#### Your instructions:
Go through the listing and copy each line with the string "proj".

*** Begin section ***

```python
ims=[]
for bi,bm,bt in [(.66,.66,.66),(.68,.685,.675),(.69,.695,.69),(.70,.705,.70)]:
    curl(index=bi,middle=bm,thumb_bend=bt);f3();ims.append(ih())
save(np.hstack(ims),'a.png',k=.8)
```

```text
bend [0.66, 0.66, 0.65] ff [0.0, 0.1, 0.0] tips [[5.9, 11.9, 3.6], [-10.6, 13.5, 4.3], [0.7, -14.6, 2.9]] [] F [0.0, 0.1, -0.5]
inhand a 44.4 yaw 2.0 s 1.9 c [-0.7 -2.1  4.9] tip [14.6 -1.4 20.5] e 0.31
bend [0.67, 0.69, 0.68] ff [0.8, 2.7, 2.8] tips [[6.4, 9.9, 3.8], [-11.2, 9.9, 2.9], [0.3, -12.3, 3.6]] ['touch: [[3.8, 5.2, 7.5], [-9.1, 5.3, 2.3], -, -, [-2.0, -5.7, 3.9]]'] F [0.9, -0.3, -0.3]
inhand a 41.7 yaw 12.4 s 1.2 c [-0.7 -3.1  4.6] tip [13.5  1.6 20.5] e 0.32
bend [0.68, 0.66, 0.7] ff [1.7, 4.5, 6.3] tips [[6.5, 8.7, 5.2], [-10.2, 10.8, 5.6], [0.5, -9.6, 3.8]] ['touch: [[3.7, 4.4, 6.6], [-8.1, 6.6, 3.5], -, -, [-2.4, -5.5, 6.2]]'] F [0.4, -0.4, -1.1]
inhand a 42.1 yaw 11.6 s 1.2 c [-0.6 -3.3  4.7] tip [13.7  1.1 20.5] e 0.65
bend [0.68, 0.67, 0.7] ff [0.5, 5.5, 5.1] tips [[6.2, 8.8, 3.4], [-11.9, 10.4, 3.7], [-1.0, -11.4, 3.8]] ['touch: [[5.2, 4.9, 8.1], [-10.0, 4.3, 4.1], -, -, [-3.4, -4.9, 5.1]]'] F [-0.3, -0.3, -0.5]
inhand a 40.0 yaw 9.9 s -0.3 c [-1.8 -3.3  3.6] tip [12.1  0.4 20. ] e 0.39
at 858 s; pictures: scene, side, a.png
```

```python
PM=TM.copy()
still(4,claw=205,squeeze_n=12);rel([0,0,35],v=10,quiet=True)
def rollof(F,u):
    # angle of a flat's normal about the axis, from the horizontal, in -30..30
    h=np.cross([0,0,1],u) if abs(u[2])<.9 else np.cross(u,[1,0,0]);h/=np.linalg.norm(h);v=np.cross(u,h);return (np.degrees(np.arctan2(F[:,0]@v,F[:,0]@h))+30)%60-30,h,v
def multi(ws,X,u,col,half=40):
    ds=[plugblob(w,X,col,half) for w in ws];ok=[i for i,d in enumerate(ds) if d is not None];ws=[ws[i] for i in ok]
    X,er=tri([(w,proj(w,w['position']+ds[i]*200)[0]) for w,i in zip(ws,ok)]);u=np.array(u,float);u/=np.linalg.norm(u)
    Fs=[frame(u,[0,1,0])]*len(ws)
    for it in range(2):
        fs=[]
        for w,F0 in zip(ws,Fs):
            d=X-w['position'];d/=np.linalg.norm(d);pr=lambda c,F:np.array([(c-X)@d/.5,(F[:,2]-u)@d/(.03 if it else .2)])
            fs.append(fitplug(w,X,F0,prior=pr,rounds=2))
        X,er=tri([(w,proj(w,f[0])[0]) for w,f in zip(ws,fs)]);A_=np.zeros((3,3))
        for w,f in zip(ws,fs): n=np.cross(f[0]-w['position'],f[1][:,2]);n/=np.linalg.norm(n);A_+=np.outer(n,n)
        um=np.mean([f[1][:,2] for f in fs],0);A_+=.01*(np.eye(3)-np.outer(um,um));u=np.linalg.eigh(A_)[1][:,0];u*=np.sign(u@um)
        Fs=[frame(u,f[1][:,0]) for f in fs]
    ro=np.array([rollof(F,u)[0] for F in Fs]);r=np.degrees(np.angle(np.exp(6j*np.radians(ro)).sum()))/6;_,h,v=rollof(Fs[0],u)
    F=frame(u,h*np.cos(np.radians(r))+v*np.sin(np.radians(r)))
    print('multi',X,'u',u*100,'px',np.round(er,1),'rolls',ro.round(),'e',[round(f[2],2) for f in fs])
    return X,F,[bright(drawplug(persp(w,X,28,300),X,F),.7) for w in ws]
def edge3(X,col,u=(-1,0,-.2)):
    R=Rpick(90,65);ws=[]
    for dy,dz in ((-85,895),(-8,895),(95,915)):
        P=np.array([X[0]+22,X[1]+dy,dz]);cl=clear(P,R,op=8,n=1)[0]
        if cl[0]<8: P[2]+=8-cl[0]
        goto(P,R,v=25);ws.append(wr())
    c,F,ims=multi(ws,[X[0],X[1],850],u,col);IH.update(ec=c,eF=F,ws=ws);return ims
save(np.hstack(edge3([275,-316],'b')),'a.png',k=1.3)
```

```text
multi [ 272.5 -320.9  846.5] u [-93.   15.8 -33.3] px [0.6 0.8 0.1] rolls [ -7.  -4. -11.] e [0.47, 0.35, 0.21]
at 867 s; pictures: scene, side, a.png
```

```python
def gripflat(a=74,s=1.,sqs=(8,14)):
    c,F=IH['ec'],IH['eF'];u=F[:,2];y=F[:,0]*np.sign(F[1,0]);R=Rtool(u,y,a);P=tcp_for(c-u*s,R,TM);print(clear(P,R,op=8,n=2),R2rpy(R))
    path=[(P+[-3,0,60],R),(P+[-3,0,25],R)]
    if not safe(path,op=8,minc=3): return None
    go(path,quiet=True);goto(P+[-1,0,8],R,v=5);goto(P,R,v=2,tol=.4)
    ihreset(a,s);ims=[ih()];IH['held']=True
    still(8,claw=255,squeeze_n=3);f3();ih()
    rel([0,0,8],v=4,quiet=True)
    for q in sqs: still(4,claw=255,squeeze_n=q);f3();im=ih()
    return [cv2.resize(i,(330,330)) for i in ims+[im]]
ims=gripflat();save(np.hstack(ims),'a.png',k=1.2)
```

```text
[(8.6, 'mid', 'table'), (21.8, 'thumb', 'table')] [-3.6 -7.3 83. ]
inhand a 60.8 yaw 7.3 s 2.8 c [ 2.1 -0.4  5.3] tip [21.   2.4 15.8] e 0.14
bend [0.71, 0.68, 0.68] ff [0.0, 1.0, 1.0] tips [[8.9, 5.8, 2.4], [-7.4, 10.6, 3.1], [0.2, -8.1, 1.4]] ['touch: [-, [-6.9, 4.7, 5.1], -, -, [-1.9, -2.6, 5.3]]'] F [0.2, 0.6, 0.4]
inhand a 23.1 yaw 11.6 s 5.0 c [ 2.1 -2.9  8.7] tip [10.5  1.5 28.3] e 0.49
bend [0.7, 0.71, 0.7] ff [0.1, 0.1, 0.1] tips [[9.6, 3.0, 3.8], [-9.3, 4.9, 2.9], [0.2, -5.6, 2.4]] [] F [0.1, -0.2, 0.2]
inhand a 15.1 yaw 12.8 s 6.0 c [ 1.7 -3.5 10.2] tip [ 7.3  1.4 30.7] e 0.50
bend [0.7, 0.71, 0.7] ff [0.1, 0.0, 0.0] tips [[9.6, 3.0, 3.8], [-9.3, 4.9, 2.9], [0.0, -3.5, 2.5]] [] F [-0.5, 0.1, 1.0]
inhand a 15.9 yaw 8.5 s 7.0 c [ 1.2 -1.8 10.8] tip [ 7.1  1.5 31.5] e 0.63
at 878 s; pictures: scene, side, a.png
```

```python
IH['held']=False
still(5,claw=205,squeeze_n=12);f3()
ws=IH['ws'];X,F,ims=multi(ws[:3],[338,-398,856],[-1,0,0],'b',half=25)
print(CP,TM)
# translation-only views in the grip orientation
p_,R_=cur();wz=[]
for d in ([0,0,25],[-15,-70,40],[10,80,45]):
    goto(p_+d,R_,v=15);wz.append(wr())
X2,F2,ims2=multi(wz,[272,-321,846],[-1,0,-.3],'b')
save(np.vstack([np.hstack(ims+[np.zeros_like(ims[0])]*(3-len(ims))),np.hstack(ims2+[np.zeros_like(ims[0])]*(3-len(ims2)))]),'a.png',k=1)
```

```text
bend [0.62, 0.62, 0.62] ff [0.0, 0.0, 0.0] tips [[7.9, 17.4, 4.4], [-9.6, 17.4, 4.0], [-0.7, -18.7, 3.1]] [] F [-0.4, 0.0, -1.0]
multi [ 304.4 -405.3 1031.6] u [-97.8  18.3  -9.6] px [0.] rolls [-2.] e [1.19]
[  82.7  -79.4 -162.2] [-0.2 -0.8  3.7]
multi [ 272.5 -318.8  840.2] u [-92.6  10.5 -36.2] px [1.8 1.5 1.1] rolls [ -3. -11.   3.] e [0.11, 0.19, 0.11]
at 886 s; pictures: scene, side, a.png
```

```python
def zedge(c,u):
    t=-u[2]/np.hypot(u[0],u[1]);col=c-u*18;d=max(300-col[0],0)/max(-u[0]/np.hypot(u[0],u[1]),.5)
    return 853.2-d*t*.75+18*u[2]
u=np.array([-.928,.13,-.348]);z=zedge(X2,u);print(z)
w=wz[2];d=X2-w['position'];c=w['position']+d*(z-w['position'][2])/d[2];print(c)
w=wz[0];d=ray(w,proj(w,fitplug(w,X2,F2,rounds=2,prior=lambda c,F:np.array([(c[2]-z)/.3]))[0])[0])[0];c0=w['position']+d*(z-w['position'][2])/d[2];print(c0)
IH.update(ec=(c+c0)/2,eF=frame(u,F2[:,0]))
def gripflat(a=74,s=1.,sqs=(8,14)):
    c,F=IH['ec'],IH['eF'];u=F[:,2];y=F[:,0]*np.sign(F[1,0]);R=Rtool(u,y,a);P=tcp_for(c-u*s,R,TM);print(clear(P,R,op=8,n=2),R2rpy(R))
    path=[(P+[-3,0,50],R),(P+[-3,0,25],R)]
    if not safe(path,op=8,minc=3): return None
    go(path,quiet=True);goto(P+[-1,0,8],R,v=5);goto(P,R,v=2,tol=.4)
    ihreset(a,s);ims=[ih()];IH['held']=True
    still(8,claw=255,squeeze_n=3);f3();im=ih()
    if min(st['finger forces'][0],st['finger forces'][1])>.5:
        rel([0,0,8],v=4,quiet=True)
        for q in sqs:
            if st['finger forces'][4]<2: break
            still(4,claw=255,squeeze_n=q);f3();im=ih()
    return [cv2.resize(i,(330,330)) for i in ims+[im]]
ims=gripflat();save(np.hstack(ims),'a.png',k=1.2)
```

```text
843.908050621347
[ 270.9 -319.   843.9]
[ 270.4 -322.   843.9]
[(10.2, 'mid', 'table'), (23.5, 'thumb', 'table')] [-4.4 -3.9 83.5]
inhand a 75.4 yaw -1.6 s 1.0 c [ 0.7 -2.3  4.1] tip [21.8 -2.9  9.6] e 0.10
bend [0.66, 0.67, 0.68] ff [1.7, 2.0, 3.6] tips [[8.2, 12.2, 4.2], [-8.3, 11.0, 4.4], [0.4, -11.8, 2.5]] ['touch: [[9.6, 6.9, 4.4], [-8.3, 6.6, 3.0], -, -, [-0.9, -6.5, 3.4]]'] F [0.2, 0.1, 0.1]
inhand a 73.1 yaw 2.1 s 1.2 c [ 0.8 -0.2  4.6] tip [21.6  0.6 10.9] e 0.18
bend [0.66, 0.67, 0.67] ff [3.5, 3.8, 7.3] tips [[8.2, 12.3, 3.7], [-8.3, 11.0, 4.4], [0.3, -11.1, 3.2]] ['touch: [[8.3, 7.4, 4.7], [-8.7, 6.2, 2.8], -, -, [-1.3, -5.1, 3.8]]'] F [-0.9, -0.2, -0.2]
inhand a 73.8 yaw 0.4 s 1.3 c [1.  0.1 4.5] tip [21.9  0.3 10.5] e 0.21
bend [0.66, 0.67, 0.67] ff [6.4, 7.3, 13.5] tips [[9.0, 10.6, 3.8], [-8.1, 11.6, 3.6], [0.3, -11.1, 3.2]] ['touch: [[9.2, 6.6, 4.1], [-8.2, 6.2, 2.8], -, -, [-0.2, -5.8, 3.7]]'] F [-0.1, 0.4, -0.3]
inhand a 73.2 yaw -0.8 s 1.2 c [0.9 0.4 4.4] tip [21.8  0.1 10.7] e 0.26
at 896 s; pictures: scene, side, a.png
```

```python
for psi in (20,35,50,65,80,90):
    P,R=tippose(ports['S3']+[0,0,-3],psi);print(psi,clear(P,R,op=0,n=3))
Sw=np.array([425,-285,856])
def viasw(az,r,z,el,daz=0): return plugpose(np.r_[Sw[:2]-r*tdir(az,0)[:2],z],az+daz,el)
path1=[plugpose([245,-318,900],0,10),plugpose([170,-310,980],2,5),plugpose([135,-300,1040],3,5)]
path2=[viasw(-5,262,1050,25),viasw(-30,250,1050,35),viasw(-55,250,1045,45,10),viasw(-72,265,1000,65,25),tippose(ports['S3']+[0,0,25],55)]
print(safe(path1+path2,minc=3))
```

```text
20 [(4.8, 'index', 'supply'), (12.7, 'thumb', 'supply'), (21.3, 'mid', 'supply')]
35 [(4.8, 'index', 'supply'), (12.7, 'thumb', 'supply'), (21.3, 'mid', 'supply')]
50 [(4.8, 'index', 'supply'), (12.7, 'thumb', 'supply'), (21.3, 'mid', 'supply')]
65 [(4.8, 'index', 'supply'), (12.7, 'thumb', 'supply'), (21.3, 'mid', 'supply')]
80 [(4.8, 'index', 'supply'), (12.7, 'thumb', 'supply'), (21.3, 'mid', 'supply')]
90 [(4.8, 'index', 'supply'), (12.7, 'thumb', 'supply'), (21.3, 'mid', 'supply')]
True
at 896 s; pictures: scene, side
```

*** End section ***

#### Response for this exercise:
    X,er=tri([(w,proj(w,w['position']+ds[i]*200)[0]) for w,i in zip(ws,ok)]);u=np.array(u,float);u/=np.linalg.norm(u)
        X,er=tri([(w,proj(w,f[0])[0]) for w,f in zip(ws,fs)]);A_=np.zeros((3,3))
w=wz[0];d=ray(w,proj(w,fitplug(w,X2,F2,rounds=2,prior=lambda c,F:np.array([(c[2]-z)/.3]))[0])[0])[0];c0=w['position']+d*(z-w['position'][2])/d[2];print(c0)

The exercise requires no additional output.